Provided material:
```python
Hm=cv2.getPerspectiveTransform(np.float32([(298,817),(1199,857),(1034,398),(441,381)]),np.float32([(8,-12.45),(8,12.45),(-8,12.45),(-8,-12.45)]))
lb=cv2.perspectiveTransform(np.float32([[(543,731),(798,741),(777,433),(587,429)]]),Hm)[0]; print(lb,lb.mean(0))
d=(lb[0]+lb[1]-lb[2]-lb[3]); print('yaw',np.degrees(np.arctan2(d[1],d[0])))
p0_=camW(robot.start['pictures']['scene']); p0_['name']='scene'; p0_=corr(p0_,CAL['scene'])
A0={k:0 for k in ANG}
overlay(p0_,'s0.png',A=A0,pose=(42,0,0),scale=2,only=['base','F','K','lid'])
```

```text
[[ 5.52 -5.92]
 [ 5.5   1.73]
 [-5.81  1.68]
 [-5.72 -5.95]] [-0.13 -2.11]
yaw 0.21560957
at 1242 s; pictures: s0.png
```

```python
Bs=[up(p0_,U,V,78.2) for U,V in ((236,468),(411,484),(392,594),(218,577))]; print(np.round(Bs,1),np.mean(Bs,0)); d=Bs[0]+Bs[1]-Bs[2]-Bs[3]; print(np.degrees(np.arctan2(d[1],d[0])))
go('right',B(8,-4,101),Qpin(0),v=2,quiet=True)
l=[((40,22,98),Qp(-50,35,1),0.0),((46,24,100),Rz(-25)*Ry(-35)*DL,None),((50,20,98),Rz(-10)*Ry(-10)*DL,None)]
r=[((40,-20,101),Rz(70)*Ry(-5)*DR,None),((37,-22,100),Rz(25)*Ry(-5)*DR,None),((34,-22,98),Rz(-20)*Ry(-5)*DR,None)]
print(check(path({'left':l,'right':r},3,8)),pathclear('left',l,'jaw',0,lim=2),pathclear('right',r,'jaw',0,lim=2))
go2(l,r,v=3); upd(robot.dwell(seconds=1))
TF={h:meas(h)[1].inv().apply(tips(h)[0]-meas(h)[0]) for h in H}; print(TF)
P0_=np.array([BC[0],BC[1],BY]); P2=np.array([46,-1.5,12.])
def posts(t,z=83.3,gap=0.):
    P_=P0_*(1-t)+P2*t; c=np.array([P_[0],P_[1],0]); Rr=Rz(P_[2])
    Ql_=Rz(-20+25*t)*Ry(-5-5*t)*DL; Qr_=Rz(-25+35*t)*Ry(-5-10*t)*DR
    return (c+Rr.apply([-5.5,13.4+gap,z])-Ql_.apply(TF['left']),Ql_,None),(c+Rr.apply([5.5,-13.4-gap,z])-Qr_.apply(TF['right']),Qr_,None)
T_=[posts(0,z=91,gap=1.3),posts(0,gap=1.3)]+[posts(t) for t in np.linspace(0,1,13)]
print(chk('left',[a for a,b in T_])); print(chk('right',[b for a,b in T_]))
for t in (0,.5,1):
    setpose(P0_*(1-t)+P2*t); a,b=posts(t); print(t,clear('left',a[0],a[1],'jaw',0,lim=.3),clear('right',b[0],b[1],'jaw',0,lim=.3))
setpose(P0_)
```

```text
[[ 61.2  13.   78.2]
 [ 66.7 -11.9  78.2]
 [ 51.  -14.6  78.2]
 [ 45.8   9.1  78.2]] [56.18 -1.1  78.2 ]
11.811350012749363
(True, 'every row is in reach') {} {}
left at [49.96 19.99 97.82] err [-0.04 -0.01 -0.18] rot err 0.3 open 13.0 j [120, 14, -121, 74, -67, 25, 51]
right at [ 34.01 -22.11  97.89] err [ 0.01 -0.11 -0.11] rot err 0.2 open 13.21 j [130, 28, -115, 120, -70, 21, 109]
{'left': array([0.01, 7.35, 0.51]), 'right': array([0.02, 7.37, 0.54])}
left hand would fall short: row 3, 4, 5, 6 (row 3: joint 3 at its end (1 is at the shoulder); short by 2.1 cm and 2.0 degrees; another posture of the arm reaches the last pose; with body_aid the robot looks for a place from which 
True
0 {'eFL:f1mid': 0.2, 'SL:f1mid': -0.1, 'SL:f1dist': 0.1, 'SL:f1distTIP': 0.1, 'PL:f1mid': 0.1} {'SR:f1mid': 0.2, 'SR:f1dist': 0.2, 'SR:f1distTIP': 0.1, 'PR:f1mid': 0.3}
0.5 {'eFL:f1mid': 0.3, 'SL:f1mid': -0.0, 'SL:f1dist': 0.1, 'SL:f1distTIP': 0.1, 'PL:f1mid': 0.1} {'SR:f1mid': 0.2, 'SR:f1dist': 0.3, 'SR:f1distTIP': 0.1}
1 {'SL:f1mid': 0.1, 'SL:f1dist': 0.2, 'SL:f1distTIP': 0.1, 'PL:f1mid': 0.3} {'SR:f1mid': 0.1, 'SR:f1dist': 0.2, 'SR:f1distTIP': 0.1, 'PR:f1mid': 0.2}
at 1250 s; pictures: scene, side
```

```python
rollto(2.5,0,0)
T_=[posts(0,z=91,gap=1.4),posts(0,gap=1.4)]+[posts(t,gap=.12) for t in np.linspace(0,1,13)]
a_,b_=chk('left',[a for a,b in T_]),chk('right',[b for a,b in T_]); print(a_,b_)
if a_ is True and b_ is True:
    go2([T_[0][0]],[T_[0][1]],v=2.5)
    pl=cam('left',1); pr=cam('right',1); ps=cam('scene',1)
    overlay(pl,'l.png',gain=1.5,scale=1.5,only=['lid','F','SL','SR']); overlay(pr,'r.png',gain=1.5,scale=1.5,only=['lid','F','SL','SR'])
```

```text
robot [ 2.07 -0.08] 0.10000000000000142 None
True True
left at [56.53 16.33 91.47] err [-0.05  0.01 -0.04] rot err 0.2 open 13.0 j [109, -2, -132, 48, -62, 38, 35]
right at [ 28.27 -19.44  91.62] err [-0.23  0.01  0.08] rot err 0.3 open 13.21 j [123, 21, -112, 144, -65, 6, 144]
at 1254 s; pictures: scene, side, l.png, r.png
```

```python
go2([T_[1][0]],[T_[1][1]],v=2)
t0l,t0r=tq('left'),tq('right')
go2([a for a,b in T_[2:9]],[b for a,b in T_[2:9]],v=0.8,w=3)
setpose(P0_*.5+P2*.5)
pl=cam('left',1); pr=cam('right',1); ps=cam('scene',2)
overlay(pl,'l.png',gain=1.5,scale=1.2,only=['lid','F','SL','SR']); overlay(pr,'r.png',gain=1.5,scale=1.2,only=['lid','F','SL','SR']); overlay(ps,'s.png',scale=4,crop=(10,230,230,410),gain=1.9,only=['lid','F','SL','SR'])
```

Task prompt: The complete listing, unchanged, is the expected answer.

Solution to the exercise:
```python
Hm=cv2.getPerspectiveTransform(np.float32([(298,817),(1199,857),(1034,398),(441,381)]),np.float32([(8,-12.45),(8,12.45),(-8,12.45),(-8,-12.45)]))
lb=cv2.perspectiveTransform(np.float32([[(543,731),(798,741),(777,433),(587,429)]]),Hm)[0]; print(lb,lb.mean(0))
d=(lb[0]+lb[1]-lb[2]-lb[3]); print('yaw',np.degrees(np.arctan2(d[1],d[0])))
p0_=camW(robot.start['pictures']['scene']); p0_['name']='scene'; p0_=corr(p0_,CAL['scene'])
A0={k:0 for k in ANG}
overlay(p0_,'s0.png',A=A0,pose=(42,0,0),scale=2,only=['base','F','K','lid'])
```

```text
[[ 5.52 -5.92]
 [ 5.5   1.73]
 [-5.81  1.68]
 [-5.72 -5.95]] [-0.13 -2.11]
yaw 0.21560957
at 1242 s; pictures: s0.png
```

```python
Bs=[up(p0_,U,V,78.2) for U,V in ((236,468),(411,484),(392,594),(218,577))]; print(np.round(Bs,1),np.mean(Bs,0)); d=Bs[0]+Bs[1]-Bs[2]-Bs[3]; print(np.degrees(np.arctan2(d[1],d[0])))
go('right',B(8,-4,101),Qpin(0),v=2,quiet=True)
l=[((40,22,98),Qp(-50,35,1),0.0),((46,24,100),Rz(-25)*Ry(-35)*DL,None),((50,20,98),Rz(-10)*Ry(-10)*DL,None)]
r=[((40,-20,101),Rz(70)*Ry(-5)*DR,None),((37,-22,100),Rz(25)*Ry(-5)*DR,None),((34,-22,98),Rz(-20)*Ry(-5)*DR,None)]
print(check(path({'left':l,'right':r},3,8)),pathclear('left',l,'jaw',0,lim=2),pathclear('right',r,'jaw',0,lim=2))
go2(l,r,v=3); upd(robot.dwell(seconds=1))
TF={h:meas(h)[1].inv().apply(tips(h)[0]-meas(h)[0]) for h in H}; print(TF)
P0_=np.array([BC[0],BC[1],BY]); P2=np.array([46,-1.5,12.])
def posts(t,z=83.3,gap=0.):
    P_=P0_*(1-t)+P2*t; c=np.array([P_[0],P_[1],0]); Rr=Rz(P_[2])
    Ql_=Rz(-20+25*t)*Ry(-5-5*t)*DL; Qr_=Rz(-25+35*t)*Ry(-5-10*t)*DR
    return (c+Rr.apply([-5.5,13.4+gap,z])-Ql_.apply(TF['left']),Ql_,None),(c+Rr.apply([5.5,-13.4-gap,z])-Qr_.apply(TF['right']),Qr_,None)
T_=[posts(0,z=91,gap=1.3),posts(0,gap=1.3)]+[posts(t) for t in np.linspace(0,1,13)]
print(chk('left',[a for a,b in T_])); print(chk('right',[b for a,b in T_]))
for t in (0,.5,1):
    setpose(P0_*(1-t)+P2*t); a,b=posts(t); print(t,clear('left',a[0],a[1],'jaw',0,lim=.3),clear('right',b[0],b[1],'jaw',0,lim=.3))
setpose(P0_)
```

```text
[[ 61.2  13.   78.2]
 [ 66.7 -11.9  78.2]
 [ 51.  -14.6  78.2]
 [ 45.8   9.1  78.2]] [56.18 -1.1  78.2 ]
11.811350012749363
(True, 'every row is in reach') {} {}
left at [49.96 19.99 97.82] err [-0.04 -0.01 -0.18] rot err 0.3 open 13.0 j [120, 14, -121, 74, -67, 25, 51]
right at [ 34.01 -22.11  97.89] err [ 0.01 -0.11 -0.11] rot err 0.2 open 13.21 j [130, 28, -115, 120, -70, 21, 109]
{'left': array([0.01, 7.35, 0.51]), 'right': array([0.02, 7.37, 0.54])}
left hand would fall short: row 3, 4, 5, 6 (row 3: joint 3 at its end (1 is at the shoulder); short by 2.1 cm and 2.0 degrees; another posture of the arm reaches the last pose; with body_aid the robot looks for a place from which 
True
0 {'eFL:f1mid': 0.2, 'SL:f1mid': -0.1, 'SL:f1dist': 0.1, 'SL:f1distTIP': 0.1, 'PL:f1mid': 0.1} {'SR:f1mid': 0.2, 'SR:f1dist': 0.2, 'SR:f1distTIP': 0.1, 'PR:f1mid': 0.3}
0.5 {'eFL:f1mid': 0.3, 'SL:f1mid': -0.0, 'SL:f1dist': 0.1, 'SL:f1distTIP': 0.1, 'PL:f1mid': 0.1} {'SR:f1mid': 0.2, 'SR:f1dist': 0.3, 'SR:f1distTIP': 0.1}
1 {'SL:f1mid': 0.1, 'SL:f1dist': 0.2, 'SL:f1distTIP': 0.1, 'PL:f1mid': 0.3} {'SR:f1mid': 0.1, 'SR:f1dist': 0.2, 'SR:f1distTIP': 0.1, 'PR:f1mid': 0.2}
at 1250 s; pictures: scene, side
```

```python
rollto(2.5,0,0)
T_=[posts(0,z=91,gap=1.4),posts(0,gap=1.4)]+[posts(t,gap=.12) for t in np.linspace(0,1,13)]
a_,b_=chk('left',[a for a,b in T_]),chk('right',[b for a,b in T_]); print(a_,b_)
if a_ is True and b_ is True:
    go2([T_[0][0]],[T_[0][1]],v=2.5)
    pl=cam('left',1); pr=cam('right',1); ps=cam('scene',1)
    overlay(pl,'l.png',gain=1.5,scale=1.5,only=['lid','F','SL','SR']); overlay(pr,'r.png',gain=1.5,scale=1.5,only=['lid','F','SL','SR'])
```

```text
robot [ 2.07 -0.08] 0.10000000000000142 None
True True
left at [56.53 16.33 91.47] err [-0.05  0.01 -0.04] rot err 0.2 open 13.0 j [109, -2, -132, 48, -62, 38, 35]
right at [ 28.27 -19.44  91.62] err [-0.23  0.01  0.08] rot err 0.3 open 13.21 j [123, 21, -112, 144, -65, 6, 144]
at 1254 s; pictures: scene, side, l.png, r.png
```

```python
go2([T_[1][0]],[T_[1][1]],v=2)
t0l,t0r=tq('left'),tq('right')
go2([a for a,b in T_[2:9]],[b for a,b in T_[2:9]],v=0.8,w=3)
setpose(P0_*.5+P2*.5)
pl=cam('left',1); pr=cam('right',1); ps=cam('scene',2)
overlay(pl,'l.png',gain=1.5,scale=1.2,only=['lid','F','SL','SR']); overlay(pr,'r.png',gain=1.5,scale=1.2,only=['lid','F','SL','SR']); overlay(ps,'s.png',scale=4,crop=(10,230,230,410),gain=1.9,only=['lid','F','SL','SR'])
```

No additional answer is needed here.